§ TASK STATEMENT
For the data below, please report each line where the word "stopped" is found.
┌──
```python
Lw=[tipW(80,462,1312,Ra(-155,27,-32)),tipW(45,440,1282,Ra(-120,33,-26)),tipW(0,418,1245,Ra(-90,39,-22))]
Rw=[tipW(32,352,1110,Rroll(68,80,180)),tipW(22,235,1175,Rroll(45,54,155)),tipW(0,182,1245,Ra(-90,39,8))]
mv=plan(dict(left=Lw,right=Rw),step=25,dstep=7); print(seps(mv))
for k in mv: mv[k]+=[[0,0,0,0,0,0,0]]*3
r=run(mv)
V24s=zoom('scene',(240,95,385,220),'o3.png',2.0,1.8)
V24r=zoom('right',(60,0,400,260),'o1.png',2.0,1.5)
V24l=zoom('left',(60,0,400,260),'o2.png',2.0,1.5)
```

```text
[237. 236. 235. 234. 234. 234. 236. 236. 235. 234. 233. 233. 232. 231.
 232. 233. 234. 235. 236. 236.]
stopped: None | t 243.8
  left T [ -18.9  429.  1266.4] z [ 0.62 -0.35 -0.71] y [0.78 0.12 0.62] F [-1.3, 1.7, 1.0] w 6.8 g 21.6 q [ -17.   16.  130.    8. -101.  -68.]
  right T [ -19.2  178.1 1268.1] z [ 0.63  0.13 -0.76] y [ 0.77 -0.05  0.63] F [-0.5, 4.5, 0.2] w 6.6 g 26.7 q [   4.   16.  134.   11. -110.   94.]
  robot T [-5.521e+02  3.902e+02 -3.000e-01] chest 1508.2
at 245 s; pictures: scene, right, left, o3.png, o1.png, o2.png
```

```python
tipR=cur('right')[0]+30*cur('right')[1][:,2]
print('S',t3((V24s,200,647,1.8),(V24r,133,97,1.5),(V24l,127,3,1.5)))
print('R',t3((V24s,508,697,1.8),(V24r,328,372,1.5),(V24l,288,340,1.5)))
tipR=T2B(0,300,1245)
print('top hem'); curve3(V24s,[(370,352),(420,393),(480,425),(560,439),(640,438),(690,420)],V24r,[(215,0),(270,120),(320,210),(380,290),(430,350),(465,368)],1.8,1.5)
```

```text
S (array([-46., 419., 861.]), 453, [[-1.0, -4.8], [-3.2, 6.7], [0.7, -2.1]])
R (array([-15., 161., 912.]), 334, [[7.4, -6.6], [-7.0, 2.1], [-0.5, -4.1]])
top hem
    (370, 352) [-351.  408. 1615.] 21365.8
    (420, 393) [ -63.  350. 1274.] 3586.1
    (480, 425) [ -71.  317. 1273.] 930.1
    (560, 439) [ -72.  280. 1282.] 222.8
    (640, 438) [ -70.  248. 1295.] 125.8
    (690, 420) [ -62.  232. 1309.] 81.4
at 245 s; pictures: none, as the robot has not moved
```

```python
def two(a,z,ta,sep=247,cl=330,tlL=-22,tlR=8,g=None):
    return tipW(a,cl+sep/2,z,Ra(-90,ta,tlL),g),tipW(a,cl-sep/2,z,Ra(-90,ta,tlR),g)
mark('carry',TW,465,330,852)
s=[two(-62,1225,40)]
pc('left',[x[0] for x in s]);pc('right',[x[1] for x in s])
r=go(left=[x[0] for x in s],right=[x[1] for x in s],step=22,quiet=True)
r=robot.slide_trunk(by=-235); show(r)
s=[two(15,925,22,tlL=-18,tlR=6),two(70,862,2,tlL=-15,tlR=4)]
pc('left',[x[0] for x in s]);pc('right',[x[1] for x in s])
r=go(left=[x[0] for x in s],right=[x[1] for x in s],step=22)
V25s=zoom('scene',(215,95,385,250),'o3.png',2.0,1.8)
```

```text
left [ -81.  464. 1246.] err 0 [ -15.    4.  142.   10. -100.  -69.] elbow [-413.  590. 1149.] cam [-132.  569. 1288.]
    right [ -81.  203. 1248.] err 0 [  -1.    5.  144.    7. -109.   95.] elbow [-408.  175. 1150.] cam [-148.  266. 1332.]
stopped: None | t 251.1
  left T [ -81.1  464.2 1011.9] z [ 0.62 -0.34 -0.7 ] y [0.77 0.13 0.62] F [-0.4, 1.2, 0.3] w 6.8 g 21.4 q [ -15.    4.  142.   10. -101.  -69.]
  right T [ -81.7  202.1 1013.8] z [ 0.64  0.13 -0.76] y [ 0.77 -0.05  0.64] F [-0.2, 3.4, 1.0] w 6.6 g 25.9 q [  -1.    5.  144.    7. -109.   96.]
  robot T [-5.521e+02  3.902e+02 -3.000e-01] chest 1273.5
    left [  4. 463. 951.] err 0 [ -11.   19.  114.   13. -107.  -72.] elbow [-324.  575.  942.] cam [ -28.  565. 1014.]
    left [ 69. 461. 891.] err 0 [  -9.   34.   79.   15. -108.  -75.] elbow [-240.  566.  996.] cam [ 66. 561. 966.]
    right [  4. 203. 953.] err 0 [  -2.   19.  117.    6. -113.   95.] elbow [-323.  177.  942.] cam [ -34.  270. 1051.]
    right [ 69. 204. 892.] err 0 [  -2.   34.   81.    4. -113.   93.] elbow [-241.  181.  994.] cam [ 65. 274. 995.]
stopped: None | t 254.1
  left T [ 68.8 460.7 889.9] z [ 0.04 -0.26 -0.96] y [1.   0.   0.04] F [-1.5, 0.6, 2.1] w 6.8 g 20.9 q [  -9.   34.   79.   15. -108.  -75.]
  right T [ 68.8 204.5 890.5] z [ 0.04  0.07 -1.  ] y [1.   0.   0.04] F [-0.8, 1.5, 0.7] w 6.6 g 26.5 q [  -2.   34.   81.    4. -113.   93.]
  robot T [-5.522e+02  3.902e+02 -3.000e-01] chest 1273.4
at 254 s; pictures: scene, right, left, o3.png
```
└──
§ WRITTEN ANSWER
stopped: None | t 243.8
stopped: None | t 251.1
stopped: None | t 254.1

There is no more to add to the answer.